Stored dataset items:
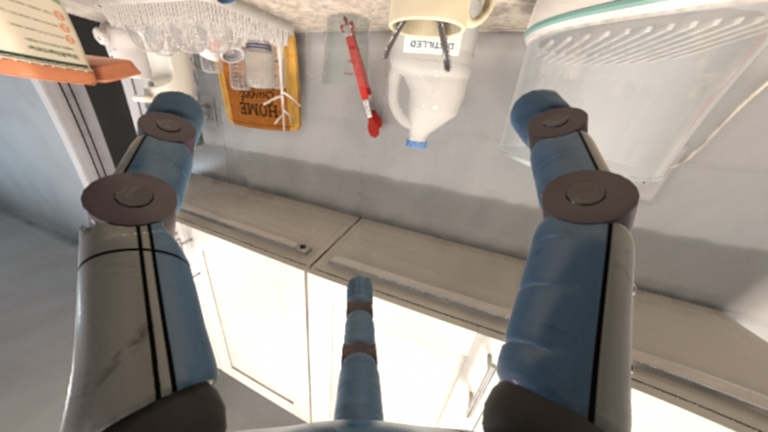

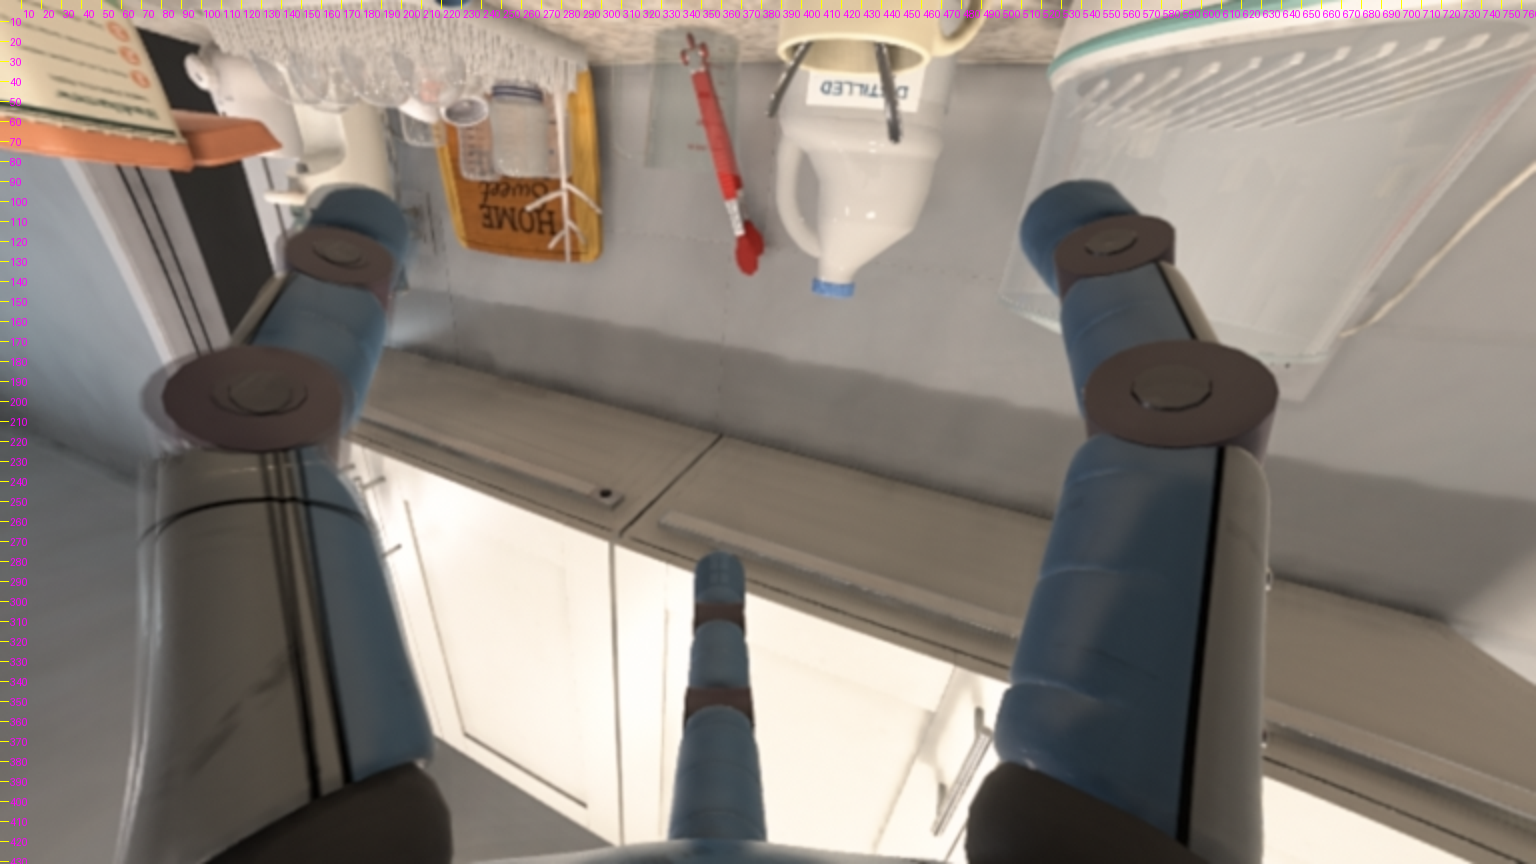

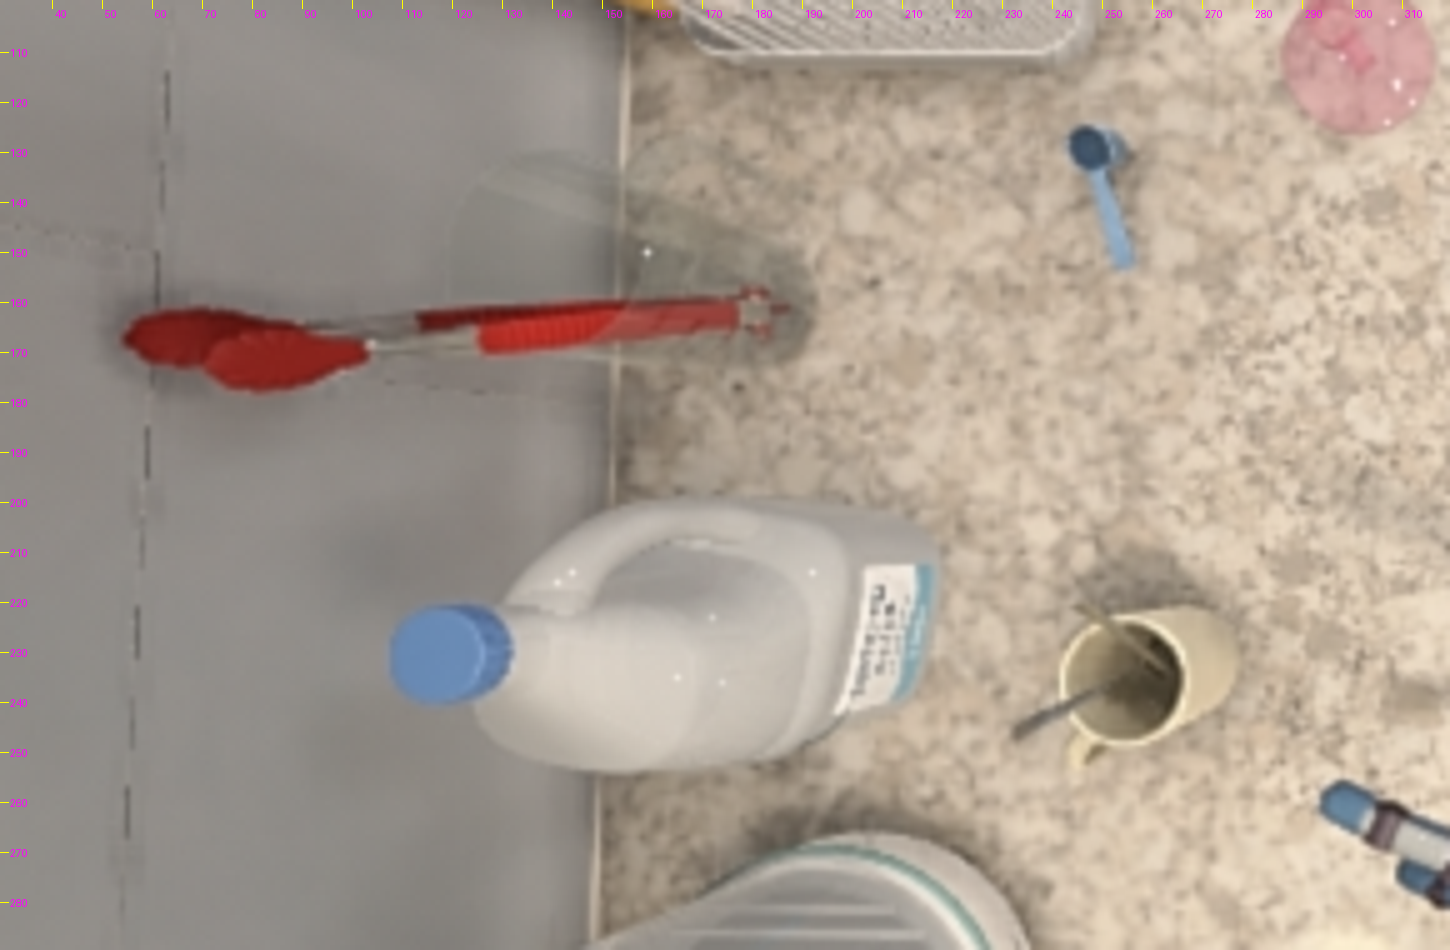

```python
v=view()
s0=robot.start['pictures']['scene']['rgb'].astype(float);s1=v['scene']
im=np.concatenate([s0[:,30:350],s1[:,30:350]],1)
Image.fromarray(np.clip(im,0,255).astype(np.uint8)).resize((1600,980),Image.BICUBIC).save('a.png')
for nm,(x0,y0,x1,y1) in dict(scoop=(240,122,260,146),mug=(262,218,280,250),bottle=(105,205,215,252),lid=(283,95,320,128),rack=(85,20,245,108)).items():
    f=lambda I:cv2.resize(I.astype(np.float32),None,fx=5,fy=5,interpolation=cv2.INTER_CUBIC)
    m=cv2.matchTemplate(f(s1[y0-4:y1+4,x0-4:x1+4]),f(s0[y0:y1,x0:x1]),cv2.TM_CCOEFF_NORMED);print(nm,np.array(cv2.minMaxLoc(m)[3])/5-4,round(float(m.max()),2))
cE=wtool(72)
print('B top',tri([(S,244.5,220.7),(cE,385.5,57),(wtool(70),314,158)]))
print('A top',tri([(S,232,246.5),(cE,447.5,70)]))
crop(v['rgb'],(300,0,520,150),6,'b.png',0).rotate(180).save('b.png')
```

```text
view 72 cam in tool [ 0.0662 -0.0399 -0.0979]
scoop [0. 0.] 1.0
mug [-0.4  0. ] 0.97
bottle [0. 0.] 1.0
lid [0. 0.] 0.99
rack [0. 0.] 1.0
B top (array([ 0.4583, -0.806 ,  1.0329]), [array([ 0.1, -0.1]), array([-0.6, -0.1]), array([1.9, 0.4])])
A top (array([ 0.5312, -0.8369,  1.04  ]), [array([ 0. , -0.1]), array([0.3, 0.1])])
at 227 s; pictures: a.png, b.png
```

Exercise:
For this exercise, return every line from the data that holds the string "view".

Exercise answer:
v=view()
view 72 cam in tool [ 0.0662 -0.0399 -0.0979]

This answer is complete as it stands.